Mass Extinctions: The 5 Biggest Dying Events in History

Mass Extinctions

Mass extinctions are common in nature. Earth has experienced 5 mass extinctions where more than 99% of species that existed are now extinct.

Time and time again, the reign of a species have fallen with an abrupt ending.

For example, ocean/atmosphere chemistry, climate change, volcanic activity and meteor/asteroid impacts had fatal consequences.

No matter how far back you look, nature has found its way to reshuffle the deck. Large mammals are at greater risk.

For example, giant sloths, mastodons and saber-toothed tigers became extinct only about 10,000 years ago. They just couldn’t find a way to outmuscle nature.

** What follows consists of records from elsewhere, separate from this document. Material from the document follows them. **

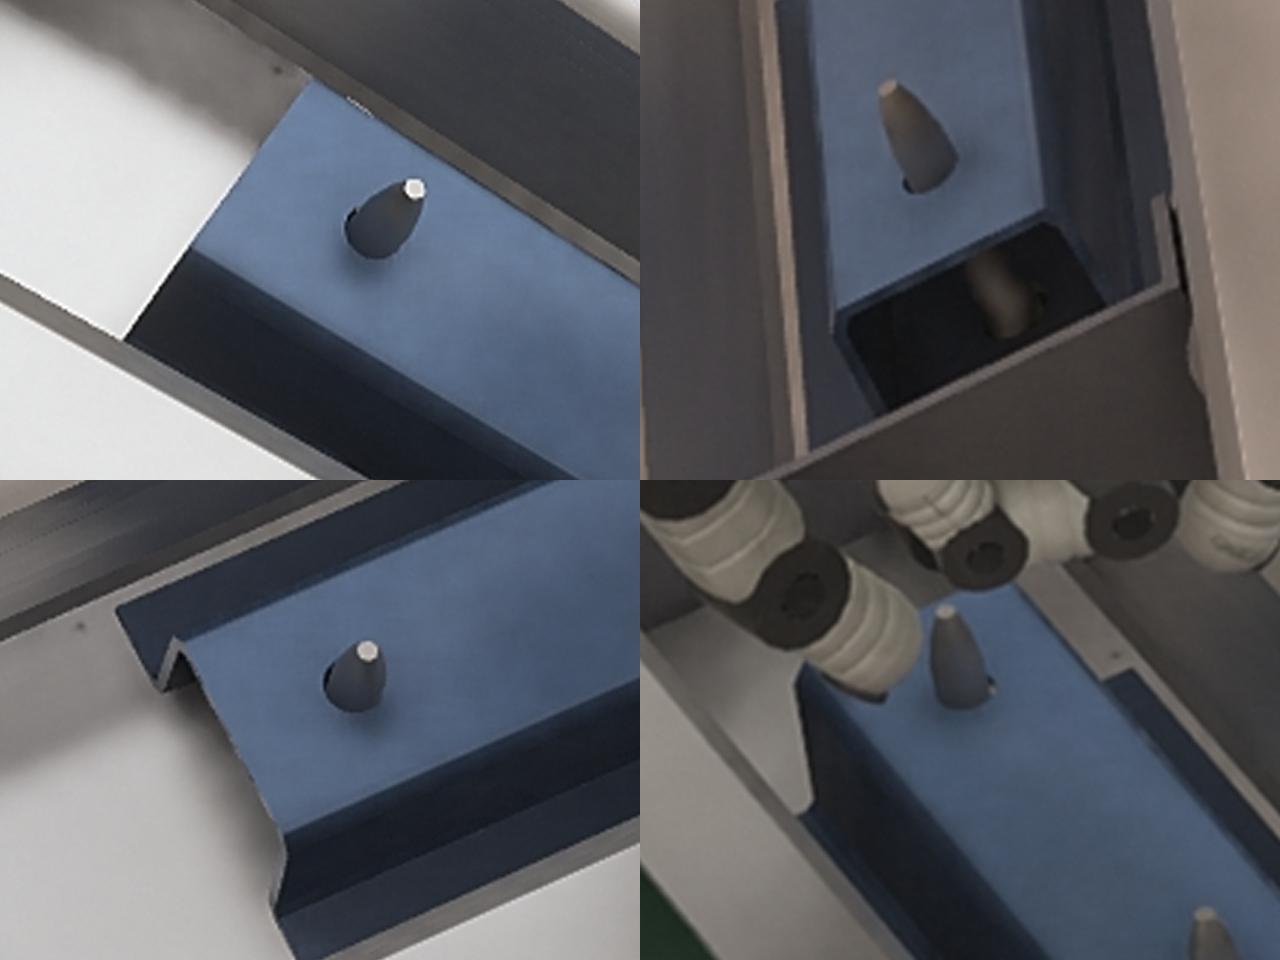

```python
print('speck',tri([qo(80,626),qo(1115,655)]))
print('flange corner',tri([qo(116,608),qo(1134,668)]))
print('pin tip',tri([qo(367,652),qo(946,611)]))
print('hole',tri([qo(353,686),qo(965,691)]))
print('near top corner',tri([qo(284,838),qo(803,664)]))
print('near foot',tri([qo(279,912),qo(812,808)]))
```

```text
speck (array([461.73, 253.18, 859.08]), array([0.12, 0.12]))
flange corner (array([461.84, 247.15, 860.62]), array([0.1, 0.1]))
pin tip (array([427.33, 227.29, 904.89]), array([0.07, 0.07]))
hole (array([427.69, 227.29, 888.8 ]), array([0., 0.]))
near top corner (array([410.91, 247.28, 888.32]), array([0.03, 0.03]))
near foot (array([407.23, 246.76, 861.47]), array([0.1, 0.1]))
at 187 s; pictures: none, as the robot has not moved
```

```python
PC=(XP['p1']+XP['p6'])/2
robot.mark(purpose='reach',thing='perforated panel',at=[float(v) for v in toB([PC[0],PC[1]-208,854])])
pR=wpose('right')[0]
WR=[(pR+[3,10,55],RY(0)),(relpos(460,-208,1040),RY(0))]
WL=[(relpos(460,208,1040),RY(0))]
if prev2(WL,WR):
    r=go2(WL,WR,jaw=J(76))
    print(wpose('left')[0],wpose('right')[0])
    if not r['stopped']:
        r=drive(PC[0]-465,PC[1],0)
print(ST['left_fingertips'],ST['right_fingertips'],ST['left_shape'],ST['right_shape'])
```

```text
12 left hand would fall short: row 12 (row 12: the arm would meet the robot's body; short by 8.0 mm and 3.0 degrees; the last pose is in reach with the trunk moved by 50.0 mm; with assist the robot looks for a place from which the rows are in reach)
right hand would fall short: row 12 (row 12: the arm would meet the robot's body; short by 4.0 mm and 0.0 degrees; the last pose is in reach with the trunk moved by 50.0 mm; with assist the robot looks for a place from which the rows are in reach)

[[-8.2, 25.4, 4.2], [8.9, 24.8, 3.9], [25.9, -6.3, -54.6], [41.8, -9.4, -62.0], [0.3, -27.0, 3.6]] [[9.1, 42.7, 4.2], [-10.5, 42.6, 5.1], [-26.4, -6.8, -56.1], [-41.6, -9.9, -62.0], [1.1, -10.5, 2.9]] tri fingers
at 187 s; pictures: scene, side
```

The 5 Biggest Dying Events in History

Extinction Event Major Cause Groups Affected Time (Years Ago)
Cretaceous-Paleogene Extinction (K-Pg) Asteroid impact at Chicxulub Crater Dinosaurs (not birds), pterosaurs, plesiosaurs, mosasaurs and ammonoids 66,000,000
Triassic-Jurassic Extinction Volcano eruptions, climate change and gas hydrate release Large amphibians, crurotarsans (not crocodiles), insects and conodonts 201,300,000
Permian-Triassic Extinction Unstable climate, ocean oxygen reduction or asteroid/comet impact Marine invertebrates, land plants, plankton, insects and all life 252,000,000
Late Devonian Extinction Global anoxia (oxygen shortage), forest evolution and reduced carbon dioxide Coral-sponge reefs in tropics, fish and plankton 375,000,000
Ordovician–Silurian Extinction Massive glaciation and sea level drop Brachipods, trilobites, graptolites and moss animals 450,000,000

1 Cretaceous-Paleogene Extinction (K-Pg)

chicxulub crater

About 66 million years ago, 75% of species became extinct during the Cretaceous–Paleogene Extinction. Rates of extinction broadly swept the land, sea and air. In the oceans, ammonites disappeared.

All non-avian dinosaurs became extinct. But avian dinosaurs survived because it was birds that descended from theropod dinosaurs. Eventually, mammals emerged as dominant large land animals.

The cause of this extinction event was from an asteroid impact which left an impact called the Chicxulub Crater. Also, giant floor basalts aggravated called Deccan Traps.

2 Triassic–Jurassic Extinction (T-J)

Volcanoes

The Triassic–Jurassic Extinction occurred 201.3 Million years ago. This extinction event witnessed acid 70-75% of all terrestrial and marine species go extinct.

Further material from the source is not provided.